We turned the dashboard into a guided sequence. At any moment, the user sees their next single action at the top of the screen, with the full menu still available below for power users. The next action updates automatically as steps complete.

What we shipped

  • "How to start" hero block — a three-step progressive checklist (Open account → Deposit → Trade) that lives above the fold and tracks real status from the backend.
  • Contextual deposit experience — funding methods filtered by region, with logos and short trust statements next to each, plus an instant fee preview before commit.
  • Wallet strip — multi-currency wallets surfaced as horizontal cards, each with quick actions (deposit, withdraw, transfer) reachable in one tap.
  • Bonus & promotion cards — opt-in only, with clear T&Cs and the maths spelled out. Designed with Compliance from day one.
  • Responsive across desktop, iPad and phone — same component system, three densities. Phone shows status + a single CTA. iPad mirrors desktop in a portrait layout.
"First time I've felt the dashboard was actually trying to help me, not just show me everything at once." — New client, week 1, in a moderated test session

The dashboard, across devices.

Real money moved sooner.

+38%
Daily active users in the first 30 days post-signup
+27%
Funding completion rate vs. previous dashboard
-44%
Order-entry errors among first-month traders
4.8★
App store rating, post-launch

What I'd carry into the next trader product.
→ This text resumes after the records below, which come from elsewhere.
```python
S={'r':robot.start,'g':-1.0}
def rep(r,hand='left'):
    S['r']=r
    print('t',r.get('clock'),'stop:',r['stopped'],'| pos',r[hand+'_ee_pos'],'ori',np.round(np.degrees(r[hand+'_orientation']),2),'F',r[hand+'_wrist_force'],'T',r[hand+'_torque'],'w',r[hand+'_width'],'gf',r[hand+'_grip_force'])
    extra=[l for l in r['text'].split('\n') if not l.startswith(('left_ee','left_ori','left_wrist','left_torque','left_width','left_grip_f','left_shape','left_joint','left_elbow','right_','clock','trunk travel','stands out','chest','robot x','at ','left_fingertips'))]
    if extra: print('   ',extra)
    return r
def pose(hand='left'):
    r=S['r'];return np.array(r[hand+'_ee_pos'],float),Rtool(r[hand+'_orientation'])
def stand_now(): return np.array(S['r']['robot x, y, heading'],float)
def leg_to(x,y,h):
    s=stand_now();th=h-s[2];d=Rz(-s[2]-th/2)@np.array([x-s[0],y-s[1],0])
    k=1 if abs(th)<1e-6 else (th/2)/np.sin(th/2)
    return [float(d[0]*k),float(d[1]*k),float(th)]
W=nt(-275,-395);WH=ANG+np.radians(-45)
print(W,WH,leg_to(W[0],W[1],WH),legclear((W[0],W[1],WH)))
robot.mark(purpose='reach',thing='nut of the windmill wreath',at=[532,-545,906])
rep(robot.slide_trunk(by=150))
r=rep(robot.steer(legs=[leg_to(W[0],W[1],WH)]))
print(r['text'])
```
Trading UI is risk UI. Even a "marketing" dashboard for new traders is a regulated surface. Every promotion, every bonus, every CTA gets reviewed by Compliance. Pulling them into the design loop early saved weeks of rework.

Default to one action. The temptation in dashboards is to surface options. The right move in onboarding is to surface the option, and let users find the rest if they want it.

Match density to device. Desktop traders want everything on screen. Mobile traders want a glance. Building the same content at three densities — with the design system to back it — was more useful than three bespoke layouts would have been.